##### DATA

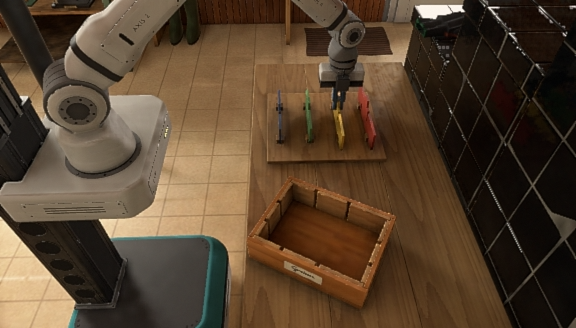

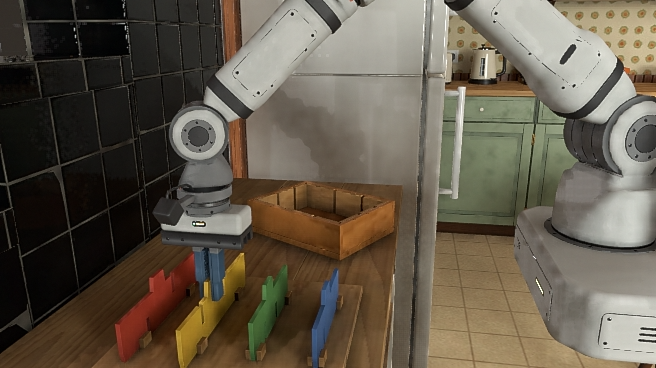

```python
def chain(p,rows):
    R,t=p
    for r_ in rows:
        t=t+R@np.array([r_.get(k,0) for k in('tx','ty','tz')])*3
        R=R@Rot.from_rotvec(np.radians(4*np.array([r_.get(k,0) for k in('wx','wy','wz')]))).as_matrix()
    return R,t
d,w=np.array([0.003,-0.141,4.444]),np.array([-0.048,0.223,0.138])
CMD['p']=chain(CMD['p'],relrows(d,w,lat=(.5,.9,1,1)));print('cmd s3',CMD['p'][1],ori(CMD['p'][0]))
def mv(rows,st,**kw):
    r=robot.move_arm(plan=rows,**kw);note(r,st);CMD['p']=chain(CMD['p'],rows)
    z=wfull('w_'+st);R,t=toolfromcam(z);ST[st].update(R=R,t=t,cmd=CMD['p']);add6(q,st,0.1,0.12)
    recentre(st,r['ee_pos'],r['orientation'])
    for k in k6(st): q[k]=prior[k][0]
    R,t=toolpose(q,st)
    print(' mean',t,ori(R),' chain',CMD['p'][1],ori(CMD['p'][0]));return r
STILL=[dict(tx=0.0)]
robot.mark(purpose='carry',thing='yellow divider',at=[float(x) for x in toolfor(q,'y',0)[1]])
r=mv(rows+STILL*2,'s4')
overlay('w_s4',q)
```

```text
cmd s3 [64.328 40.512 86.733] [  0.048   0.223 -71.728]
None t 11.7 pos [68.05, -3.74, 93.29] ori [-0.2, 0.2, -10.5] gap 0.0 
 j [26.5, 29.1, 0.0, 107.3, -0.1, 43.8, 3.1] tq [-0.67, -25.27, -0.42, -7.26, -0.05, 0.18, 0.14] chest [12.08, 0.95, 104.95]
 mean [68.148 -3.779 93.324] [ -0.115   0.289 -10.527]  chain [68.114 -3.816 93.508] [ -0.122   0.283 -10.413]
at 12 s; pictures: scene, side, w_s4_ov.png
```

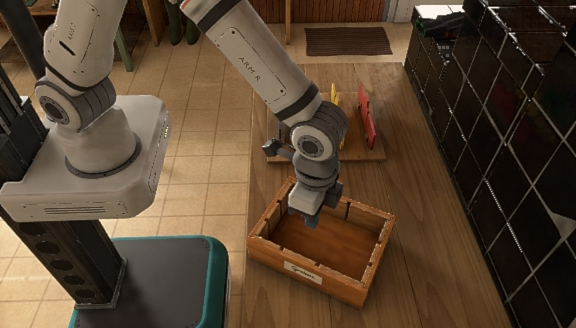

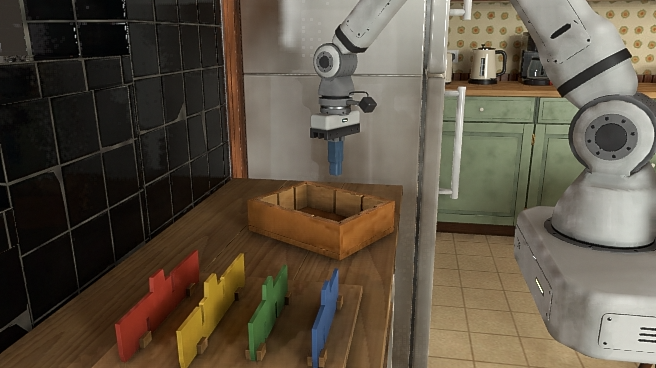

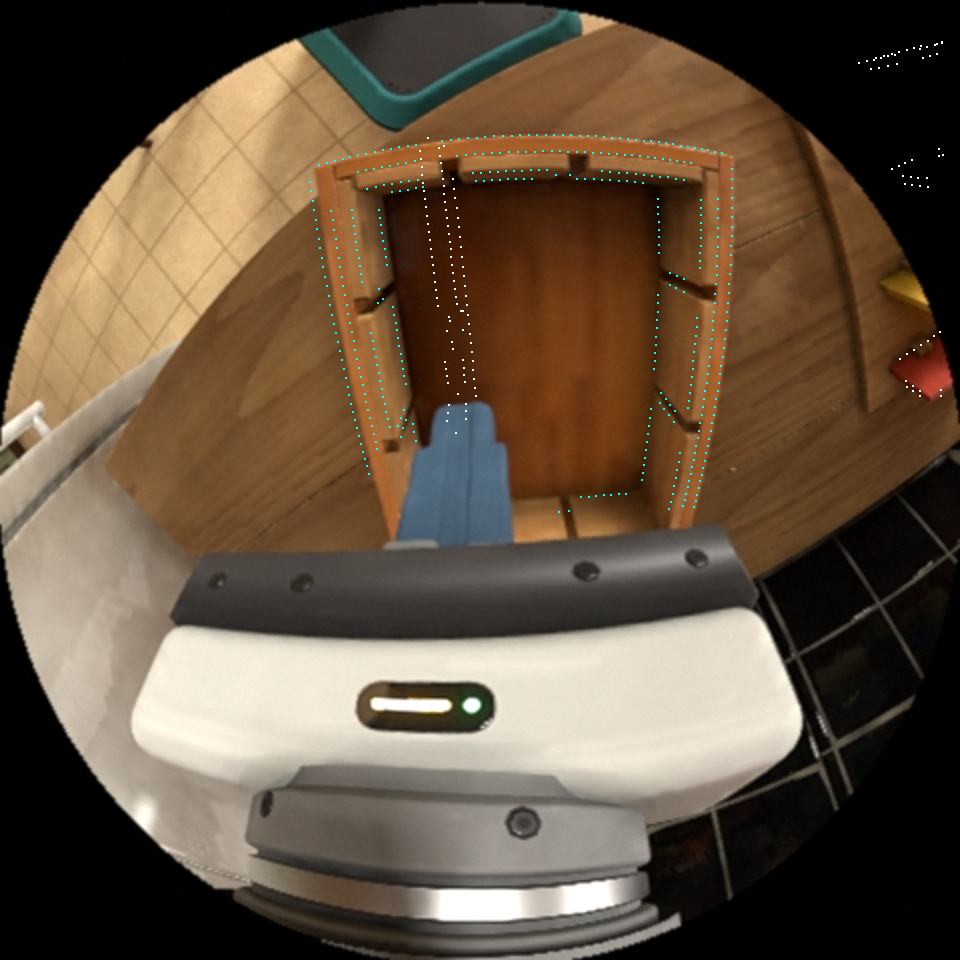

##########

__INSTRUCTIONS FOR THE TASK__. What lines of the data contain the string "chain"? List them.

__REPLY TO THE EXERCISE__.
def chain(p,rows):
CMD['p']=chain(CMD['p'],relrows(d,w,lat=(.5,.9,1,1)));print('cmd s3',CMD['p'][1],ori(CMD['p'][0]))
    r=robot.move_arm(plan=rows,**kw);note(r,st);CMD['p']=chain(CMD['p'],rows)
    print(' mean',t,ori(R),' chain',CMD['p'][1],ori(CMD['p'][0]));return r
 mean [68.148 -3.779 93.324] [ -0.115   0.289 -10.527]  chain [68.114 -3.816 93.508] [ -0.122   0.283 -10.413]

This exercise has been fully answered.